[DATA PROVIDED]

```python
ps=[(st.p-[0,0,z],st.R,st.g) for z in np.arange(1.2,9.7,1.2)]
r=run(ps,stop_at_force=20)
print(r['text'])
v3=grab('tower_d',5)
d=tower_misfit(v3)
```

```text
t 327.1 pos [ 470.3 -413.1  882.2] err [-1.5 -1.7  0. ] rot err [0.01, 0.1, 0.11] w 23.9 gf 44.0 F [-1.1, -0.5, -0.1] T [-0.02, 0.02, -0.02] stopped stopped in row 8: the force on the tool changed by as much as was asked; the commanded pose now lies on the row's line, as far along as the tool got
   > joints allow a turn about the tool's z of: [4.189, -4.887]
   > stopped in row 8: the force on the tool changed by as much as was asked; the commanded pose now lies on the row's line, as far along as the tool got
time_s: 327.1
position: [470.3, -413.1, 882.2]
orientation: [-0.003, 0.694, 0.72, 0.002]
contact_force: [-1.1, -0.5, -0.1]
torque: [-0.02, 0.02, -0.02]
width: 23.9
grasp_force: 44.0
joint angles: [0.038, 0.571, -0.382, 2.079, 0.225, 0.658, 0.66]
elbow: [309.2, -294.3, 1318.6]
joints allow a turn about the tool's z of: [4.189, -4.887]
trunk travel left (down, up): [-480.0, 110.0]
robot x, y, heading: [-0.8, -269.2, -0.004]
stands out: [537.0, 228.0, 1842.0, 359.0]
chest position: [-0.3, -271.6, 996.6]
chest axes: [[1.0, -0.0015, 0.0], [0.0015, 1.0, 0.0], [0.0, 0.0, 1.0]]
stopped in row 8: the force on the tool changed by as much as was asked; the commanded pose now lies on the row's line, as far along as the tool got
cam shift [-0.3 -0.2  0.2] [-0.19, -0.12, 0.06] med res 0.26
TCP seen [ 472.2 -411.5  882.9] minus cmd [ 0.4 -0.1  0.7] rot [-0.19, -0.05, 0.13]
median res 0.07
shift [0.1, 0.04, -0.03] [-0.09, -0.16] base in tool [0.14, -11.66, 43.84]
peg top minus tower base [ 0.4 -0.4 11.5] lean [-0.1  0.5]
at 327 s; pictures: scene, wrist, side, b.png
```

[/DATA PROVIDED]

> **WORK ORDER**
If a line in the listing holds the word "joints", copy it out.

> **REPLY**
   > joints allow a turn about the tool's z of: [4.189, -4.887]
joints allow a turn about the tool's z of: [4.189, -4.887]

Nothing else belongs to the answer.